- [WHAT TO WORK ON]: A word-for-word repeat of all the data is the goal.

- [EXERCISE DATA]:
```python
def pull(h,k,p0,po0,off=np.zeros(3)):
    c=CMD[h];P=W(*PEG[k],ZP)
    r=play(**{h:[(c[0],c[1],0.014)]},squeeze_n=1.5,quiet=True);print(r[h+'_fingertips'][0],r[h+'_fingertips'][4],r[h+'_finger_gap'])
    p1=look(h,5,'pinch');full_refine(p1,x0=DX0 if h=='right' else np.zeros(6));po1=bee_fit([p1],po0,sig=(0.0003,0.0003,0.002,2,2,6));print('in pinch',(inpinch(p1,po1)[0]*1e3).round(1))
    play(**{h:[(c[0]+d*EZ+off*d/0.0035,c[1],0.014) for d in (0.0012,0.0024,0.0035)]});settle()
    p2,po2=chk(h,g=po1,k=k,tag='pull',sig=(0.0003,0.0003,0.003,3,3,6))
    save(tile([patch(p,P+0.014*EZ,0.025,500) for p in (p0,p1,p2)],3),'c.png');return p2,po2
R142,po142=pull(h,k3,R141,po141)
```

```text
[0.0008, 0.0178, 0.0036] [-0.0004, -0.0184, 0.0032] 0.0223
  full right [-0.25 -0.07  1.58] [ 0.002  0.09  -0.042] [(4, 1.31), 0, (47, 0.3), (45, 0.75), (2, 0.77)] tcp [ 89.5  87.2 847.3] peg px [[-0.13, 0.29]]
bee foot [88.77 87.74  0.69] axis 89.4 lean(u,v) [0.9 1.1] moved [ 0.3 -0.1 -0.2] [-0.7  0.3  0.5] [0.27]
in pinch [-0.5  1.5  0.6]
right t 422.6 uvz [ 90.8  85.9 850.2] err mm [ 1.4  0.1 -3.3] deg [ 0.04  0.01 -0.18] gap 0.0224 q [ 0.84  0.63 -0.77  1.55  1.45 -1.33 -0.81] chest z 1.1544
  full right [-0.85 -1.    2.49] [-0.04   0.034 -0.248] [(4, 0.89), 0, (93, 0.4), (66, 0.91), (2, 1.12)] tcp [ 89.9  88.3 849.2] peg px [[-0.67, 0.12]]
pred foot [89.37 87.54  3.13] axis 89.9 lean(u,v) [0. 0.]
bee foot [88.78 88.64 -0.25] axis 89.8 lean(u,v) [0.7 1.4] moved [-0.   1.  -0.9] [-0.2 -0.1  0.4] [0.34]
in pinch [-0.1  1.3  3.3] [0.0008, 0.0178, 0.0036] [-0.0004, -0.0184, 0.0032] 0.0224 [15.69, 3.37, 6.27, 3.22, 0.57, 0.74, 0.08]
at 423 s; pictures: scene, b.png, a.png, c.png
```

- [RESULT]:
```python
def pull(h,k,p0,po0,off=np.zeros(3)):
    c=CMD[h];P=W(*PEG[k],ZP)
    r=play(**{h:[(c[0],c[1],0.014)]},squeeze_n=1.5,quiet=True);print(r[h+'_fingertips'][0],r[h+'_fingertips'][4],r[h+'_finger_gap'])
    p1=look(h,5,'pinch');full_refine(p1,x0=DX0 if h=='right' else np.zeros(6));po1=bee_fit([p1],po0,sig=(0.0003,0.0003,0.002,2,2,6));print('in pinch',(inpinch(p1,po1)[0]*1e3).round(1))
    play(**{h:[(c[0]+d*EZ+off*d/0.0035,c[1],0.014) for d in (0.0012,0.0024,0.0035)]});settle()
    p2,po2=chk(h,g=po1,k=k,tag='pull',sig=(0.0003,0.0003,0.003,3,3,6))
    save(tile([patch(p,P+0.014*EZ,0.025,500) for p in (p0,p1,p2)],3),'c.png');return p2,po2
R142,po142=pull(h,k3,R141,po141)
```

```text
[0.0008, 0.0178, 0.0036] [-0.0004, -0.0184, 0.0032] 0.0223
  full right [-0.25 -0.07  1.58] [ 0.002  0.09  -0.042] [(4, 1.31), 0, (47, 0.3), (45, 0.75), (2, 0.77)] tcp [ 89.5  87.2 847.3] peg px [[-0.13, 0.29]]
bee foot [88.77 87.74  0.69] axis 89.4 lean(u,v) [0.9 1.1] moved [ 0.3 -0.1 -0.2] [-0.7  0.3  0.5] [0.27]
in pinch [-0.5  1.5  0.6]
right t 422.6 uvz [ 90.8  85.9 850.2] err mm [ 1.4  0.1 -3.3] deg [ 0.04  0.01 -0.18] gap 0.0224 q [ 0.84  0.63 -0.77  1.55  1.45 -1.33 -0.81] chest z 1.1544
  full right [-0.85 -1.    2.49] [-0.04   0.034 -0.248] [(4, 0.89), 0, (93, 0.4), (66, 0.91), (2, 1.12)] tcp [ 89.9  88.3 849.2] peg px [[-0.67, 0.12]]
pred foot [89.37 87.54  3.13] axis 89.9 lean(u,v) [0. 0.]
bee foot [88.78 88.64 -0.25] axis 89.8 lean(u,v) [0.7 1.4] moved [-0.   1.  -0.9] [-0.2 -0.1  0.4] [0.34]
in pinch [-0.1  1.3  3.3] [0.0008, 0.0178, 0.0036] [-0.0004, -0.0184, 0.0032] 0.0224 [15.69, 3.37, 6.27, 3.22, 0.57, 0.74, 0.08]
at 423 s; pictures: scene, b.png, a.png, c.png
```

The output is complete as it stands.